You must know what I am talking about. The addiction had begun 
gradually enough. There was always something disgusting about he 
who shall not be named way back when he was simply an annoying 
reality show host. I recall hearing people say they enjoyed the guy say 
”You’re fired” to losers, or whatever they were, on the show. Perhaps, 
this approval should have alerted me to potential future American 
problems. Remember this was before the election of Governor 
Jesse “the Body” Ventura who also was considered as a Presidential 
candidate. I wondered then if a large part of the American electorate 
had completely lost its mind. How could a completely inexperienced, 
uninformed publicity seeking TV character can actually be considered 
as a potential Presidential candidate? Today we know the answer. It 
was only a beginning. 

 Prior to retirement I would daily appear in Courts from 
Lancaster to Long Beach and would by necessity spend many hours of 
every weekday endlessly driving. I would calmly listen to seemingly 
civilized, liberal, courteous, informative talk radio. I was doing my 
best to stay sane while working full time, worrying about money and 
not being late picking the kids up from after school programs. But now 
those Ronald Reagan, Bill Clinton days in retrospect seem so tranquil. 
Oh, there were attacks against the President but now it definitely feels 
like President is trying to attack personally attack me. Does he really 
want to lessen the amount of Social Security Payments?
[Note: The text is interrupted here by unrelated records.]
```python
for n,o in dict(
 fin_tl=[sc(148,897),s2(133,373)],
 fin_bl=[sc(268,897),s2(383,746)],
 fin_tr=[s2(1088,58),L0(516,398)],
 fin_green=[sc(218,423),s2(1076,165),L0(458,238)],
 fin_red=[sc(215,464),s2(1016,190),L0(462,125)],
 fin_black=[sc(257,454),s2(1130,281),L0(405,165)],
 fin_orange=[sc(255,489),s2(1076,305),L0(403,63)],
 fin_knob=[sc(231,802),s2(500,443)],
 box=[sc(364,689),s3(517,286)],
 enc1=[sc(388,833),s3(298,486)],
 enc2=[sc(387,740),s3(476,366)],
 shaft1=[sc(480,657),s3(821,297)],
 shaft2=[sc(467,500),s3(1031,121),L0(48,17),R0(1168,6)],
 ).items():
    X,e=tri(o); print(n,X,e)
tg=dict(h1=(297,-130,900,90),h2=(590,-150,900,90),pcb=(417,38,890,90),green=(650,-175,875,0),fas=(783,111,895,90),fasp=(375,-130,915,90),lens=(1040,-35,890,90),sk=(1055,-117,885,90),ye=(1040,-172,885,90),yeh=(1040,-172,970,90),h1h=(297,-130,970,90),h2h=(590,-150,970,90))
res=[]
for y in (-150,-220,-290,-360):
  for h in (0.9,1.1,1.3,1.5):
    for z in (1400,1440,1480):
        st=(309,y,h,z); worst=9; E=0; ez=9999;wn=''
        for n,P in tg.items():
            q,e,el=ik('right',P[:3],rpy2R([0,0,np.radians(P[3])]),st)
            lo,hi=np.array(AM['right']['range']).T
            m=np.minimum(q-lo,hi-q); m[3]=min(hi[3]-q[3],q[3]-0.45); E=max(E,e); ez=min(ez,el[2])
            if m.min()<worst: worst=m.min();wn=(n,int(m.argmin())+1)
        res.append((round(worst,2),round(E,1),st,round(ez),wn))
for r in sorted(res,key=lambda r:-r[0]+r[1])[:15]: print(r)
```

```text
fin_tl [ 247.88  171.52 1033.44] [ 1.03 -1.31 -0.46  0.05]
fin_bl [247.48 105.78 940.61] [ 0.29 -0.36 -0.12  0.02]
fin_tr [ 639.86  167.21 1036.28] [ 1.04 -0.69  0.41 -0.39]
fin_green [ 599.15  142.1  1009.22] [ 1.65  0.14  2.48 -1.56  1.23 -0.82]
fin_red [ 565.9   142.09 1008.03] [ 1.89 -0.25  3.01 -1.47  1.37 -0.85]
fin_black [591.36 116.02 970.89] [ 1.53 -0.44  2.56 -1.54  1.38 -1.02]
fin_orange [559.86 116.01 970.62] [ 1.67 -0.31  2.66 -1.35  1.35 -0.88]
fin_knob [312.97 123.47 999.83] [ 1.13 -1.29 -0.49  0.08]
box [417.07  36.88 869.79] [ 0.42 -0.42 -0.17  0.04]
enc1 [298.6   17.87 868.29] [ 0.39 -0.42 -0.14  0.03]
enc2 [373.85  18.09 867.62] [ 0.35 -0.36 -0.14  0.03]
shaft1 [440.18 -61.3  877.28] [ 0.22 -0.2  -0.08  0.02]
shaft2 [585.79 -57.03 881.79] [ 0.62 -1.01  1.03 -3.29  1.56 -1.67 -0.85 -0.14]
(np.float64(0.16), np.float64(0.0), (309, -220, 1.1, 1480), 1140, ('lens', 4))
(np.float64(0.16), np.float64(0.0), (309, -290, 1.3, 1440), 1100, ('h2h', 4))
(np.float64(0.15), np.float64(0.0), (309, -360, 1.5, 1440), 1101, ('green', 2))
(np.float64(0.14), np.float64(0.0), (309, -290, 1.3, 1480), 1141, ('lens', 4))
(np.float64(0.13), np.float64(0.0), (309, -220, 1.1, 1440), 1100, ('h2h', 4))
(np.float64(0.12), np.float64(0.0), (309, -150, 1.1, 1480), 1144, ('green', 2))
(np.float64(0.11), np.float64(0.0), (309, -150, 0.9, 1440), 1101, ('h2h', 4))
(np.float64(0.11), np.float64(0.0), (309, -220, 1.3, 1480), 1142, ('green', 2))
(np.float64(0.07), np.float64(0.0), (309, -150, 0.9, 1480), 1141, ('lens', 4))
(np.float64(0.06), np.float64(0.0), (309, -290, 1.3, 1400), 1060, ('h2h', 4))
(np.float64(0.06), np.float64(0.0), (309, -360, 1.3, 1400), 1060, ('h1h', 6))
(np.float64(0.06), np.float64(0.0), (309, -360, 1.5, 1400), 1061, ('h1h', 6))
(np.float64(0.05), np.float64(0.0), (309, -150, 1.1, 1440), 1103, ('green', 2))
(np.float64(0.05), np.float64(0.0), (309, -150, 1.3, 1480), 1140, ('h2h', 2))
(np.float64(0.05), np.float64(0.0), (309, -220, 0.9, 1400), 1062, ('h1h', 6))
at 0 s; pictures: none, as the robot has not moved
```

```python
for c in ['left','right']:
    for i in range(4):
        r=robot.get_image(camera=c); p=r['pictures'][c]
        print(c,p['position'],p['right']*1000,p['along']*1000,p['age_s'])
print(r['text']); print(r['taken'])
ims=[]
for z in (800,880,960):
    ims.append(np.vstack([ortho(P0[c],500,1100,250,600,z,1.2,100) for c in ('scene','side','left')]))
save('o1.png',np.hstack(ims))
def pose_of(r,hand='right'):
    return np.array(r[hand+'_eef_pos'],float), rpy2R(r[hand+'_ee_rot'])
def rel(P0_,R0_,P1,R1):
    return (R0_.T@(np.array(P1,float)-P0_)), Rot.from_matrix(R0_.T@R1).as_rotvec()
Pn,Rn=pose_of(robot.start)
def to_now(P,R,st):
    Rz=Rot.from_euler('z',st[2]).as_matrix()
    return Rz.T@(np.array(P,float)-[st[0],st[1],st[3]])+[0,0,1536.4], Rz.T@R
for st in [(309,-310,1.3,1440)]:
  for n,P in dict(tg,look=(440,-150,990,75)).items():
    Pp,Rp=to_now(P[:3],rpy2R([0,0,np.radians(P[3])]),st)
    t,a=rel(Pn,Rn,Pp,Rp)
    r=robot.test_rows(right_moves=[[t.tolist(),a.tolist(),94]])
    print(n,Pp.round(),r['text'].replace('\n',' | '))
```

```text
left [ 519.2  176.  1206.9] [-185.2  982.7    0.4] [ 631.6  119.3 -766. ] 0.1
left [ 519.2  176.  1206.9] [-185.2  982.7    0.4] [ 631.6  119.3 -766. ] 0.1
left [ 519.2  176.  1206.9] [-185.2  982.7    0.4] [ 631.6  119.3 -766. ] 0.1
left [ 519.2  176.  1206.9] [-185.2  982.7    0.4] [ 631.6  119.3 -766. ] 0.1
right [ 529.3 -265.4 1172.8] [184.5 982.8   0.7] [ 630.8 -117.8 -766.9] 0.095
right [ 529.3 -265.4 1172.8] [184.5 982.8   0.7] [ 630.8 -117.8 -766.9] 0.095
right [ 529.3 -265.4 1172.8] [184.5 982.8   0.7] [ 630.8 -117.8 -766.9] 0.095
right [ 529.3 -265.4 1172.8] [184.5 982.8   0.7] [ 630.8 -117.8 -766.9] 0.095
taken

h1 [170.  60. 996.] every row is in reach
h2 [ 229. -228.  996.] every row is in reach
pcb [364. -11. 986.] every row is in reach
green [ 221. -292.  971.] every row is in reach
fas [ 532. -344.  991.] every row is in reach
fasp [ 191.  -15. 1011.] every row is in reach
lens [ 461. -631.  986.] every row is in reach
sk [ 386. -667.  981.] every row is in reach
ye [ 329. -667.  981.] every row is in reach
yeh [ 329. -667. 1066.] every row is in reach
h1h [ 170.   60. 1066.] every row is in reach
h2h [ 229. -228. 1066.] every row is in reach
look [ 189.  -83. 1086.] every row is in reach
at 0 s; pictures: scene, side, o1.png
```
 Really, it’s not just Social Security payments. He continually and 
increasingly threatens my sense of what it is to be an American. Just 
a few years ago I was so proud to be an American presided over by 
a young, articulate, intelligent, well-informed, compassionate leader 
who only occasionally took action with which I did not disagree. Still 
I was proud of what it meant to be an American. Just a couple of weeks 
ago I was ashamed by my initial reaction to the news that the whole 
Presidential family had been infected by the virus. I wonder if you had 
a similar reaction and I wonder what many formerly proud Americans 
have become.

 Amazingly, as I begin to conclude this article an article popped 
up on my phone from the New York Times describing an addiction 
treatment. Strange coincidence or is the phone somehow monitoring 
what I am writing on the computer? Let’s not worry about that now. 
Anyway, the article describes a sure-fire cure for addiction called 
contingency management. The approach is to reward drug users with 
money and prizes for staying abstinent. There are moral objections 
to the concept but I certainly would have no moral objection to be 
awarded money or prizes for my writing an article about my addiction 
without mentioning by name the actual reason for my concern. As 
you can see I have not mentioned that name in this entire article. But 
money and prizes are not necessary here. 

 Let us all vote by November 3 and succeed in being rid of ------you 
know who I mean.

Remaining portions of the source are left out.